The HRS: A Model For Other Countries

Many nations, particularly in Europe, are further along than the United States in population aging, and they have found the multidisciplinary, longitudinal nature of the HRS appealing as a way to obtain a holistic picture of health and retirement trends in their graying population.


The success of the HRS and ELSA has spawned a major international study that now tracks health and retirement trends in Europe. Share the survey of health, ageing and retirement in Europe – involves Sweden, Denmark, France, Belgium, Germany, Austria, Spain, Italy and Greece. Approximately 130 researchers from the participating nations have been organized in to multidisciplinary country teams and cross nation working groups, assisted by a number of expert support and advisory teams.
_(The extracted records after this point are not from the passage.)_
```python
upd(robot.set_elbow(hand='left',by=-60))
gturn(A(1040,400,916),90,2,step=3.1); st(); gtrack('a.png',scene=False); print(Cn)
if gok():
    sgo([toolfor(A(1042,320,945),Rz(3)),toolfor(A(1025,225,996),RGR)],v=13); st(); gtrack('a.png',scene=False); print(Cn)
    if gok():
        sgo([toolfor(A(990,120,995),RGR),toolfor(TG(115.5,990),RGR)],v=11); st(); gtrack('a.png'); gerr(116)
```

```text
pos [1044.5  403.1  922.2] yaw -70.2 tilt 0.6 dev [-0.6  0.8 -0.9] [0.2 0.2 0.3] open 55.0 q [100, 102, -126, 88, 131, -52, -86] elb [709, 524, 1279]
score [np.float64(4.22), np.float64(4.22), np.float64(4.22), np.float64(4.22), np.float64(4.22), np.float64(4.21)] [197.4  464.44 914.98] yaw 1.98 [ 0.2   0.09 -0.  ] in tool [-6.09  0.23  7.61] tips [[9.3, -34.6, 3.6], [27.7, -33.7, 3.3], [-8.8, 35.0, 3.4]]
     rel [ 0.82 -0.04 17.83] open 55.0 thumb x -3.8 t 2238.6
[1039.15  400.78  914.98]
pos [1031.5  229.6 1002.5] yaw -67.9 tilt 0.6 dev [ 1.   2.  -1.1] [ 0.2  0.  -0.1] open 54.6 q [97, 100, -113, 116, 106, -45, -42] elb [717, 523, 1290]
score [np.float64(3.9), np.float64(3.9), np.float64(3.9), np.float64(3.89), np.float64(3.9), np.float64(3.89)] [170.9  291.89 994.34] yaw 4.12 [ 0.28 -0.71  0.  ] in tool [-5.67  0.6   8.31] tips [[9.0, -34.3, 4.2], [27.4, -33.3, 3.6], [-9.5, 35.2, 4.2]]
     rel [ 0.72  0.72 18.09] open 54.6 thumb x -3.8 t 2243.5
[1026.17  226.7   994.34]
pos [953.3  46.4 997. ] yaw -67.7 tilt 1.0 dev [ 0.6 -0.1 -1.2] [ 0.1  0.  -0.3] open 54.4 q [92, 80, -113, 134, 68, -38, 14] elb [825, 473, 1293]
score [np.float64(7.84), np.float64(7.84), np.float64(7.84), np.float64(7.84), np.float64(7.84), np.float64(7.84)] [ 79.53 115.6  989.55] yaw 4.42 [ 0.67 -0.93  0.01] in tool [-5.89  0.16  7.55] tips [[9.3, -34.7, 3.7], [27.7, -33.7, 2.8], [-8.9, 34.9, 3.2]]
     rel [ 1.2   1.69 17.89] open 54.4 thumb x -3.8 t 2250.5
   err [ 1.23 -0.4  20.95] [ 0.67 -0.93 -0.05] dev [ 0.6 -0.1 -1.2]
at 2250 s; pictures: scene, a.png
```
Population aging is also becoming a major policy concern in developing countries. The HRS concept is being applied in the Mexican Health and Ageing Study (MHAS), the fist such effort in a developing country. The MHAS is a prospective panel study of Mexicans born prior to 1951. Its 2001 baseline survey was nationally representative of the older Mexican population and similar in design and content to the HRS. A second round of data collection was undertaken in 2003. In addition to the range of issues that can be considered using HRS data, the MHAS offers an opportunity to explore aging and health dynamics in the context of international migration.


The HRS and SHARE concepts have also been emulated in Eastern Asia. South Korea is already planning the second wave of the Korean longitudinal study on Aging, while planning for initial waves is well advanced in China, Thailand, Japan and initial planning for an Indian HRS has begun.